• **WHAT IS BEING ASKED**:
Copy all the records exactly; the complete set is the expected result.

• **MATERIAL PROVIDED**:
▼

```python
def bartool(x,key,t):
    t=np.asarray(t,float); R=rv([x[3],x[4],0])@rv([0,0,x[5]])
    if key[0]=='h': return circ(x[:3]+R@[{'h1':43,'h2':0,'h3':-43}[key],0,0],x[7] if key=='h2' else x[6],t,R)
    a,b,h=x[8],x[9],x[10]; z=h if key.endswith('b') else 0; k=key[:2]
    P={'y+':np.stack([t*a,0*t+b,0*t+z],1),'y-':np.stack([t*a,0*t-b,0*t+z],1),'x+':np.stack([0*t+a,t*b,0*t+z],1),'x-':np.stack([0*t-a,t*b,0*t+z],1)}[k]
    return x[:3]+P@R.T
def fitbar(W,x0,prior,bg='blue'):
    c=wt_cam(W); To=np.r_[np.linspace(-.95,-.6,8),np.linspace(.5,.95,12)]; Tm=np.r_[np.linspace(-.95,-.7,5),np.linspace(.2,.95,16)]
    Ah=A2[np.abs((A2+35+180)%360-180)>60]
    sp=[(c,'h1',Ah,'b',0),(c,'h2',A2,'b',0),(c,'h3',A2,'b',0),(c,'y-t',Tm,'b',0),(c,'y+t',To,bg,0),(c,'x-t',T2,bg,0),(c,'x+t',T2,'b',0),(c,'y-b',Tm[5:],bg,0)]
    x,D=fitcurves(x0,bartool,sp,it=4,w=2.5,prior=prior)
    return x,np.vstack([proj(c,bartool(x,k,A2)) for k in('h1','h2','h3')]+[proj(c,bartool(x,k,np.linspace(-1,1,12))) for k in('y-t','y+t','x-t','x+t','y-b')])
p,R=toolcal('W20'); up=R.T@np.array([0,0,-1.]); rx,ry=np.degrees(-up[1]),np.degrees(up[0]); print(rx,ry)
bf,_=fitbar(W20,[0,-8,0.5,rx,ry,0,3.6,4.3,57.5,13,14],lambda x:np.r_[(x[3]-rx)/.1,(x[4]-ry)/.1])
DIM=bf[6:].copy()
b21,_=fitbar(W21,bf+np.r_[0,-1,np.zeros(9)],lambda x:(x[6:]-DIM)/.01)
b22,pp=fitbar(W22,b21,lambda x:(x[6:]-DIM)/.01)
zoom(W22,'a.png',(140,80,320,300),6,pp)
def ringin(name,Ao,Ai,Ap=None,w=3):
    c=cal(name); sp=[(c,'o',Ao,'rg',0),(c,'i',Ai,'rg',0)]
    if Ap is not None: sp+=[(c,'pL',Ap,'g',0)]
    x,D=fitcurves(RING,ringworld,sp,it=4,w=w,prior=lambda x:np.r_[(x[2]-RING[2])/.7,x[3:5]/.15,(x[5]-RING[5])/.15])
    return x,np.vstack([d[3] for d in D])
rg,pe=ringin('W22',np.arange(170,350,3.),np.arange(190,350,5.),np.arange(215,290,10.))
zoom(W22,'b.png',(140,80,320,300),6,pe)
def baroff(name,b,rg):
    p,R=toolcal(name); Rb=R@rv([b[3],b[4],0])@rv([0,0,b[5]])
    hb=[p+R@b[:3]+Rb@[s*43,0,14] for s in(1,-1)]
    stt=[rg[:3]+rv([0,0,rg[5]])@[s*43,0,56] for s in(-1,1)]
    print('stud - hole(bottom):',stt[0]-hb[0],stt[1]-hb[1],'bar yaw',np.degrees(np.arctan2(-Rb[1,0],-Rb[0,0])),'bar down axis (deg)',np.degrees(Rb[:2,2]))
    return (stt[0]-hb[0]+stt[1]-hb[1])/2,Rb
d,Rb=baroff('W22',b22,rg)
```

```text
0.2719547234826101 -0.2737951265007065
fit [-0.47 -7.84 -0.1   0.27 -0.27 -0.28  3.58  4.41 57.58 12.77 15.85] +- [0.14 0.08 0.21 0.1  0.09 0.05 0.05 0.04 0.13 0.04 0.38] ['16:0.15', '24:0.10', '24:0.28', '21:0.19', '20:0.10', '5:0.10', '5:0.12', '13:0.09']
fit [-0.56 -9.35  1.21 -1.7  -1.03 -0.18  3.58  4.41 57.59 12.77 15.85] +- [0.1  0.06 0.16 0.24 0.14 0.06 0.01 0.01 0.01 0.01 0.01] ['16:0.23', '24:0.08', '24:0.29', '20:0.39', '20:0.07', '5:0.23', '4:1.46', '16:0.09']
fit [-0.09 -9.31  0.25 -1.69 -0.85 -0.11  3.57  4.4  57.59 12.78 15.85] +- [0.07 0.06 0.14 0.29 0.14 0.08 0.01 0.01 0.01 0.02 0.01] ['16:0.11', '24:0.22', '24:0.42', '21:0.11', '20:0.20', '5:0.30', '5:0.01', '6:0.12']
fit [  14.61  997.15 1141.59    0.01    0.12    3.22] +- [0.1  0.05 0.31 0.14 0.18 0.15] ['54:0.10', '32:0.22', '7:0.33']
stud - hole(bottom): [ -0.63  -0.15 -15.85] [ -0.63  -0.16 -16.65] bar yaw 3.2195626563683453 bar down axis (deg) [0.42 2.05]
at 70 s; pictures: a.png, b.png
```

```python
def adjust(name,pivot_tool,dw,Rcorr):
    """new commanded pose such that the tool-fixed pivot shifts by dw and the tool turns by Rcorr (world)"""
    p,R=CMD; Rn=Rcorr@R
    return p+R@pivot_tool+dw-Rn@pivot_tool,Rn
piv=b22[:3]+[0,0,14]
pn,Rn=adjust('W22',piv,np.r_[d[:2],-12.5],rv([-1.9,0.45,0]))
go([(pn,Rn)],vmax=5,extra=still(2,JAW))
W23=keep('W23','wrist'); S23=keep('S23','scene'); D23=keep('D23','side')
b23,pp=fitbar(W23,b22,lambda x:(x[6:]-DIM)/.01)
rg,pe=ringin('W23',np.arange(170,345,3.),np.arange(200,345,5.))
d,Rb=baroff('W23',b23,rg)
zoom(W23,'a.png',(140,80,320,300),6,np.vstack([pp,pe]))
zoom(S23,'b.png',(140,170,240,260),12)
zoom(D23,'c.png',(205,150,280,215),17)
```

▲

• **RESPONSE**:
```python
def bartool(x,key,t):
    t=np.asarray(t,float); R=rv([x[3],x[4],0])@rv([0,0,x[5]])
    if key[0]=='h': return circ(x[:3]+R@[{'h1':43,'h2':0,'h3':-43}[key],0,0],x[7] if key=='h2' else x[6],t,R)
    a,b,h=x[8],x[9],x[10]; z=h if key.endswith('b') else 0; k=key[:2]
    P={'y+':np.stack([t*a,0*t+b,0*t+z],1),'y-':np.stack([t*a,0*t-b,0*t+z],1),'x+':np.stack([0*t+a,t*b,0*t+z],1),'x-':np.stack([0*t-a,t*b,0*t+z],1)}[k]
    return x[:3]+P@R.T
def fitbar(W,x0,prior,bg='blue'):
    c=wt_cam(W); To=np.r_[np.linspace(-.95,-.6,8),np.linspace(.5,.95,12)]; Tm=np.r_[np.linspace(-.95,-.7,5),np.linspace(.2,.95,16)]
    Ah=A2[np.abs((A2+35+180)%360-180)>60]
    sp=[(c,'h1',Ah,'b',0),(c,'h2',A2,'b',0),(c,'h3',A2,'b',0),(c,'y-t',Tm,'b',0),(c,'y+t',To,bg,0),(c,'x-t',T2,bg,0),(c,'x+t',T2,'b',0),(c,'y-b',Tm[5:],bg,0)]
    x,D=fitcurves(x0,bartool,sp,it=4,w=2.5,prior=prior)
    return x,np.vstack([proj(c,bartool(x,k,A2)) for k in('h1','h2','h3')]+[proj(c,bartool(x,k,np.linspace(-1,1,12))) for k in('y-t','y+t','x-t','x+t','y-b')])
p,R=toolcal('W20'); up=R.T@np.array([0,0,-1.]); rx,ry=np.degrees(-up[1]),np.degrees(up[0]); print(rx,ry)
bf,_=fitbar(W20,[0,-8,0.5,rx,ry,0,3.6,4.3,57.5,13,14],lambda x:np.r_[(x[3]-rx)/.1,(x[4]-ry)/.1])
DIM=bf[6:].copy()
b21,_=fitbar(W21,bf+np.r_[0,-1,np.zeros(9)],lambda x:(x[6:]-DIM)/.01)
b22,pp=fitbar(W22,b21,lambda x:(x[6:]-DIM)/.01)
zoom(W22,'a.png',(140,80,320,300),6,pp)
def ringin(name,Ao,Ai,Ap=None,w=3):
    c=cal(name); sp=[(c,'o',Ao,'rg',0),(c,'i',Ai,'rg',0)]
    if Ap is not None: sp+=[(c,'pL',Ap,'g',0)]
    x,D=fitcurves(RING,ringworld,sp,it=4,w=w,prior=lambda x:np.r_[(x[2]-RING[2])/.7,x[3:5]/.15,(x[5]-RING[5])/.15])
    return x,np.vstack([d[3] for d in D])
rg,pe=ringin('W22',np.arange(170,350,3.),np.arange(190,350,5.),np.arange(215,290,10.))
zoom(W22,'b.png',(140,80,320,300),6,pe)
def baroff(name,b,rg):
    p,R=toolcal(name); Rb=R@rv([b[3],b[4],0])@rv([0,0,b[5]])
    hb=[p+R@b[:3]+Rb@[s*43,0,14] for s in(1,-1)]
    stt=[rg[:3]+rv([0,0,rg[5]])@[s*43,0,56] for s in(-1,1)]
    print('stud - hole(bottom):',stt[0]-hb[0],stt[1]-hb[1],'bar yaw',np.degrees(np.arctan2(-Rb[1,0],-Rb[0,0])),'bar down axis (deg)',np.degrees(Rb[:2,2]))
    return (stt[0]-hb[0]+stt[1]-hb[1])/2,Rb
d,Rb=baroff('W22',b22,rg)
```

```text
0.2719547234826101 -0.2737951265007065
fit [-0.47 -7.84 -0.1   0.27 -0.27 -0.28  3.58  4.41 57.58 12.77 15.85] +- [0.14 0.08 0.21 0.1  0.09 0.05 0.05 0.04 0.13 0.04 0.38] ['16:0.15', '24:0.10', '24:0.28', '21:0.19', '20:0.10', '5:0.10', '5:0.12', '13:0.09']
fit [-0.56 -9.35  1.21 -1.7  -1.03 -0.18  3.58  4.41 57.59 12.77 15.85] +- [0.1  0.06 0.16 0.24 0.14 0.06 0.01 0.01 0.01 0.01 0.01] ['16:0.23', '24:0.08', '24:0.29', '20:0.39', '20:0.07', '5:0.23', '4:1.46', '16:0.09']
fit [-0.09 -9.31  0.25 -1.69 -0.85 -0.11  3.57  4.4  57.59 12.78 15.85] +- [0.07 0.06 0.14 0.29 0.14 0.08 0.01 0.01 0.01 0.02 0.01] ['16:0.11', '24:0.22', '24:0.42', '21:0.11', '20:0.20', '5:0.30', '5:0.01', '6:0.12']
fit [  14.61  997.15 1141.59    0.01    0.12    3.22] +- [0.1  0.05 0.31 0.14 0.18 0.15] ['54:0.10', '32:0.22', '7:0.33']
stud - hole(bottom): [ -0.63  -0.15 -15.85] [ -0.63  -0.16 -16.65] bar yaw 3.2195626563683453 bar down axis (deg) [0.42 2.05]
at 70 s; pictures: a.png, b.png
```

```python
def adjust(name,pivot_tool,dw,Rcorr):
    """new commanded pose such that the tool-fixed pivot shifts by dw and the tool turns by Rcorr (world)"""
    p,R=CMD; Rn=Rcorr@R
    return p+R@pivot_tool+dw-Rn@pivot_tool,Rn
piv=b22[:3]+[0,0,14]
pn,Rn=adjust('W22',piv,np.r_[d[:2],-12.5],rv([-1.9,0.45,0]))
go([(pn,Rn)],vmax=5,extra=still(2,JAW))
W23=keep('W23','wrist'); S23=keep('S23','scene'); D23=keep('D23','side')
b23,pp=fitbar(W23,b22,lambda x:(x[6:]-DIM)/.01)
rg,pe=ringin('W23',np.arange(170,345,3.),np.arange(200,345,5.))
d,Rb=baroff('W23',b23,rg)
zoom(W23,'a.png',(140,80,320,300),6,np.vstack([pp,pe]))
zoom(S23,'b.png',(140,170,240,260),12)
zoom(D23,'c.png',(205,150,280,215),17)
```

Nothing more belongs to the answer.